Выбрать главу

Это случилось вот каким образом.

В театре был актер Чупров, нервный, раздражительный субъект с неудачно сложившейся судьбой, никакого касательства к обеим группам не имевший. Неожиданно для всех нас он выступил в «Новом зрителе»[83] с резким письмом, направленным против дирекции. Там говорилось, что в театре царит невозможная атмосфера семейственности, зажима критики, что неугодных Чехову лиц травят самым жестоким образом, что из-за этой нездоровой обстановки покончил с собой артист Верещагин (случай, тягостно поразивший незадолго перед тем коллектив), что с «оппозицией» расправляются тихо, без крови, но с неумолимой последовательностью. «Целую группу прекрасных актеров среди бела дня душат, медленно удушают, прикрываясь талантом и обаянием имени Чехова и взятой у МХАТ‑2‑го маркой», — было сказано в этом письме.

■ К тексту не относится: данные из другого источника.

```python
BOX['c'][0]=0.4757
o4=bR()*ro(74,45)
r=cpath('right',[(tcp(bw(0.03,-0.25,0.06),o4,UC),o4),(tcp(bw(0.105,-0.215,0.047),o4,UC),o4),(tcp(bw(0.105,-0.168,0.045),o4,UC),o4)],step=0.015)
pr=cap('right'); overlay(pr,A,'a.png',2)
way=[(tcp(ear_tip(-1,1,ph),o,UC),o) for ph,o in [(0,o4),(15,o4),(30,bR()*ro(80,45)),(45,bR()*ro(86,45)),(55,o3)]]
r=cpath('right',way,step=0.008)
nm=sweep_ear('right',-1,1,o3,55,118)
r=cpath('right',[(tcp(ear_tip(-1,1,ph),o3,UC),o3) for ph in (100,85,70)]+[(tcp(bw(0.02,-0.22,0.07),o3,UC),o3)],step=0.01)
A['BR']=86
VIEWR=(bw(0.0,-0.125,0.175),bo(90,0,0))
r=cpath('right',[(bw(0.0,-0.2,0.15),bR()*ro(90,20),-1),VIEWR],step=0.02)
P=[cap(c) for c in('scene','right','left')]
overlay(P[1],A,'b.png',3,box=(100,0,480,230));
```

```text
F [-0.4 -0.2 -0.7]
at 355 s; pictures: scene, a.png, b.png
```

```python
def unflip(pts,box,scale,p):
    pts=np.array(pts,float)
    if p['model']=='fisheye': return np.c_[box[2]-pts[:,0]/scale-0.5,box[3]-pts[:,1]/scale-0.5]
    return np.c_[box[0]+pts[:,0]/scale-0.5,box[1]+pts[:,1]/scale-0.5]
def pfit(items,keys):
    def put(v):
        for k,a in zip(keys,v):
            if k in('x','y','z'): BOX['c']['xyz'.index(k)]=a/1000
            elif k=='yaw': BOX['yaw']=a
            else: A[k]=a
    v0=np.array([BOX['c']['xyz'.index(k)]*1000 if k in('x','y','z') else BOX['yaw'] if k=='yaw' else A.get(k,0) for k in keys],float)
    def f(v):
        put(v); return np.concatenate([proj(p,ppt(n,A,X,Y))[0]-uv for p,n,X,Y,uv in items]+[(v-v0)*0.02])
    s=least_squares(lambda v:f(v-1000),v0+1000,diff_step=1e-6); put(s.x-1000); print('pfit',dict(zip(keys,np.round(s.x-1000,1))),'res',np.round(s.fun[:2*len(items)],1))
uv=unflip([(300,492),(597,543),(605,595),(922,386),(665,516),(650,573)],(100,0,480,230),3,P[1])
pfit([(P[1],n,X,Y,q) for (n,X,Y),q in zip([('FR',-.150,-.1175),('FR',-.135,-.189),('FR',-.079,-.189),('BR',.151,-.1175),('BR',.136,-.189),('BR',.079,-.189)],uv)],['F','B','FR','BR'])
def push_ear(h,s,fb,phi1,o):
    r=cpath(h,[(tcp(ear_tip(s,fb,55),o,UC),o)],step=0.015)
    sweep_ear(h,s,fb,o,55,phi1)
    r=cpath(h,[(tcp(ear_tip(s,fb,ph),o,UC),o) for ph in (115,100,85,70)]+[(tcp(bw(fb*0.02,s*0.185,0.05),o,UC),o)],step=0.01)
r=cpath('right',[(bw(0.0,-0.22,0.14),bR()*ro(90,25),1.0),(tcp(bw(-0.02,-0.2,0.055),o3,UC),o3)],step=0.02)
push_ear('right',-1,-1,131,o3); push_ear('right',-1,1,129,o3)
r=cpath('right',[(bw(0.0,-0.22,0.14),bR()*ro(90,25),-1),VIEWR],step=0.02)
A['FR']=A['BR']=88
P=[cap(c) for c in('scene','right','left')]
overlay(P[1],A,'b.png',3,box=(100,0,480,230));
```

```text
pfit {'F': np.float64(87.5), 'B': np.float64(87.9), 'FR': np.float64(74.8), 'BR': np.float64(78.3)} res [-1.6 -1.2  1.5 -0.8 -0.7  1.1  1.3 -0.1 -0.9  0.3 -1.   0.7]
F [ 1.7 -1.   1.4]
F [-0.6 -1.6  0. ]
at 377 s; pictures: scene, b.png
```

Трудно представить себе, что тут поднялось. Театр стал похож на сумасшедший дом, по коридорам забегали многочисленные репортеры, в фойе проходили собрания — с «нервами», с истериками, как в старину говорили, с «личностями», в дело вмешались общественные органы, начались какие-то комиссии, обследования,  «Новый зритель» провел анкетный опрос многих деятелей театра по поводу конфликта в МХАТ‑2‑м — словом, мы оказались в центре внимания.

Я уже сказал о том, что основная тенденция Наркомпроса и Рабиса по отношению к МХАТ‑2‑му сводилась к попыткам примирить враждующие лагери. Нас без счета тогда уговаривали, как маленьких, неразумных детей. Луначарский, с которым я был лично дружен, но перестал бывать у него из интеллигентской боязни использовать «приятельские» отношения в корыстных целях, уехал за границу, но и оттуда присылал мне телеграммы с просьбой о примирении. В ту пору я на собственной шкуре убедился в разумности диалектического закона, гласящего, что нужно вскрывать, а не сглаживать противоречия.

Мы часто собирались, пытались выработать план действий, написали программное письмо в «Новый зритель», но все-таки мы были в меньшинстве и не имели никакого опыта ведения идейной борьбы — я не могу характеризовать наш тогдашний раскол иначе. В те дни мы не раз вспоминали Сулержицкого. Мы знали, что, если бы он был жив, он не допустил бы такой глубокой трещины в Студии, а затем в МХАТ‑2‑м, он с самого начала сумел бы сохранить коллектив в его прежнем качестве. Не было бы эмиграции, не было бы конфликта, не потеряли бы мы и такого художника, как Чехов.

Была у нас мысль пойти к Станиславскому, рассказать ему все, попросить вступиться за нас. Мы не решились на это. Мы знали, что он уже давным-давно поставил крест на Студии, и не было надежды, что он захочет нас поддержать — он не терпел театральных усобиц. Словом, мы действовали сами, за свой страх и риск, имея за плечами репутацию смутьянов и бунтарей, сознавая в душе, что нам не переломить стойкого сопротивления большинства, что победа не будет за нами.

Вспоминая то время, достаточно горькое и тяжелое, я все же думаю о нем с теплым чувством. Мы были одиноки и терпели поражение, однако то было хорошее время, время принципиальной борьбы за передовые, как казалось нам, начала искусства. Мы крепко верили в нашу правду, и во всем, что мы делали тогда, было что-то очень молодое, прямое и честное.

Не помню уж, как это произошло. Кажется, они — группа Чехова — подали петицию о невозможности совместной работы. Нас — шестнадцать человек «инакомыслящих» — вызвали в Наркомпрос. Луначарский отсутствовал. Принимала нас его заместительница Яковлева. Она попросила рассказать о предмете спора. Мы постарались сделать это предельно ясно и аргументированно. Но она буквально «убила» нас восклицанием: «Да ведь все это одна фразеология!» До сих пор удивляюсь, как можно было нас не понять, но нас не поняли. Нам предложено было уйти из театра, который мы строили своими руками, в который столько было вложено любви, творческих исканий, надежд.

Мы вышли из Наркомпроса бледные: «Ну, что ж? — сказал один из нас (Ключарев). — Надо кончать все это». Я думал продолжать борьбу, но очень скоро последовало официальное распоряжение об освобождении всех шестнадцати от работы в МХАТ‑2‑м. Однако, видимо, в порядке компенсации и из желания отметить наши творческие заслуги Наркомпрос тут же опубликовал в печати специальное постановление о присвоении нам пожизненного звания артистов Московского Художественного театра. Случай был и остался уникальным. Ни до, ни после того не было таких званий. Но вырезку эту я храню свято. Она подводит итог всей моей театральной молодости, дает оценку первым семнадцати годам моей жизни и работы в искусстве.